Additionally, there are provisions for a new digital register known as the National Underground Asset Register (“NUAR”). The NUAR is a government service which will map all buried infrastructure across England, Wales and Northern Ireland (including gas, electric, water and communication lines) with the aim to improve how such infrastructure is maintained and to create more transparency for businesses and public authorities.
Digital ID
The Act creates a more structured system where providers of digital verification service (“DVS”) can be certified within a trust framework. The DVS trust framework outlines rules and codes of conduct when providing DVS, and a DVS register through which organisations can apply to if they are certified by an accredited body as compliant with the framework. Once registered, the DVS provider will receive a trust mark to enable public recognition. The DVS also establishes an “information gateway” for public authorities to share personal data with DVS providers so that the individual can receive the DVS services; but only if the individual requests it and the disclosure does not breach data protection legislation. The hope is that this will allow better digital ID solutions across different sectors to improve interoperable systems, while easing the administrative burden of the existing paper ID verification process for business and public services. However, the Act goes to lengths to stress that this is not a mandatory national ID system, so the digital ID system is purely voluntary.
Online Safety Research
The Online Safety Act (the “OSA”) is amended to allow the SoS to issue regulations that require providers regulated under the OSA to give online safety researchers access to data from online services, provided any such disclosure does not breach data protection laws. The hope is that this will make it easier for researchers to access data to study online harms and provide a similar framework under UK laws as that under Article 40 of the EU Digital Services Act.
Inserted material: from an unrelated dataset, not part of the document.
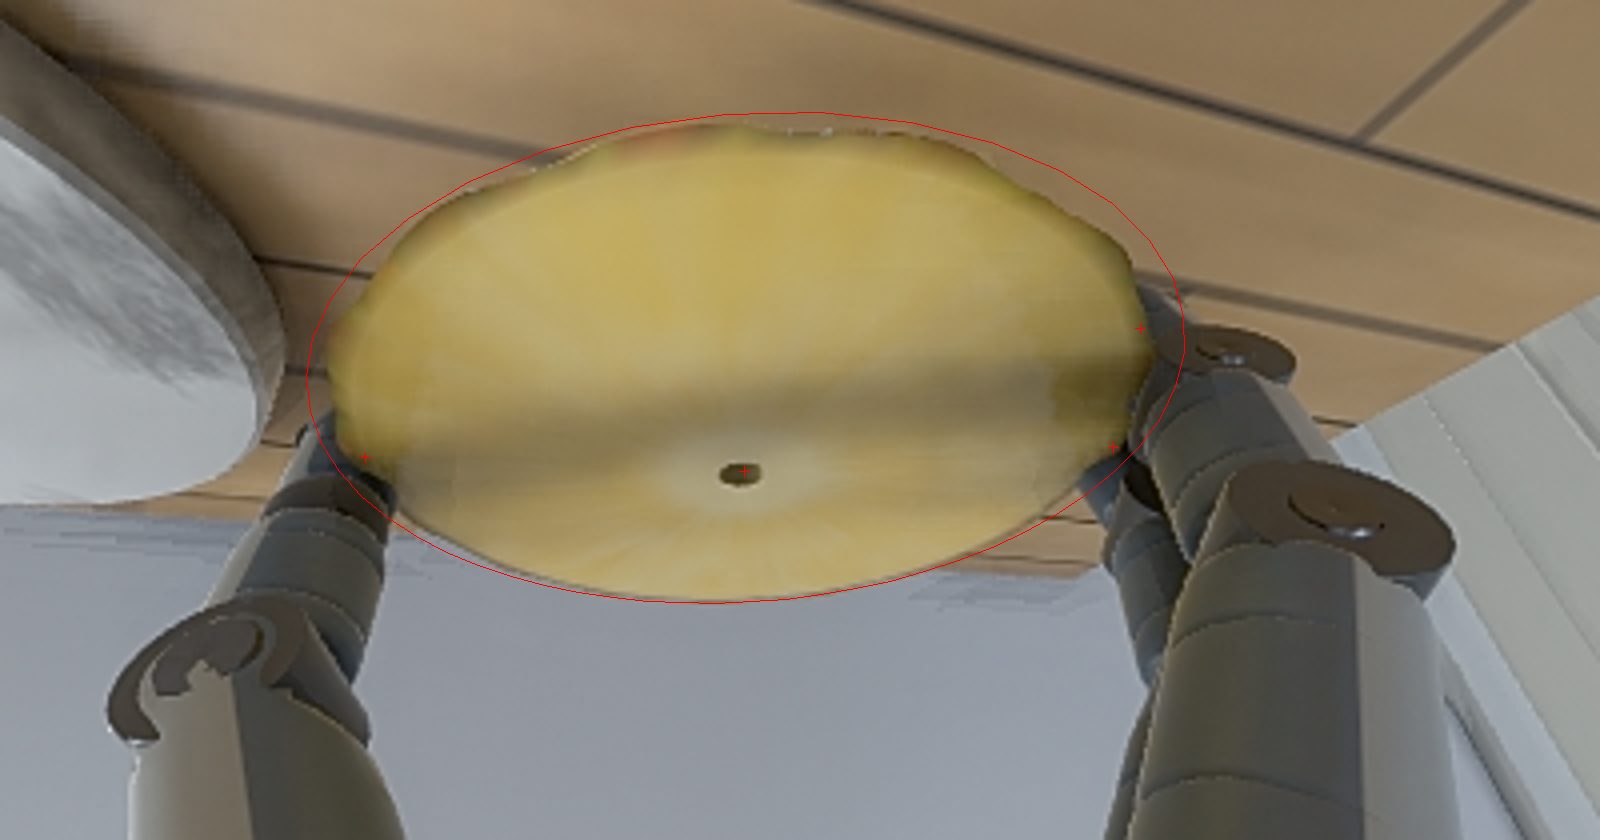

When do the changes come into effect?
A minority of the aforementioned changes came into force on the date of Royal Assent on 19 June (e.g. the requirement for organisations to conduct a reasonable and proportionate search as part of the DSAR process), while the others will go into effect ranging from two months from the date of Royal Assent up until 12 months. As highlighted, the ICO (soon to be IC) will be publishing a range of further guidance throughout the course of the next year as to the changes brought about by the Act which affect the UK data protection landscape. Businesses operating in the UK should use this transitional period to review internal practices and ensure their data governance procedures are in alignment with the Act.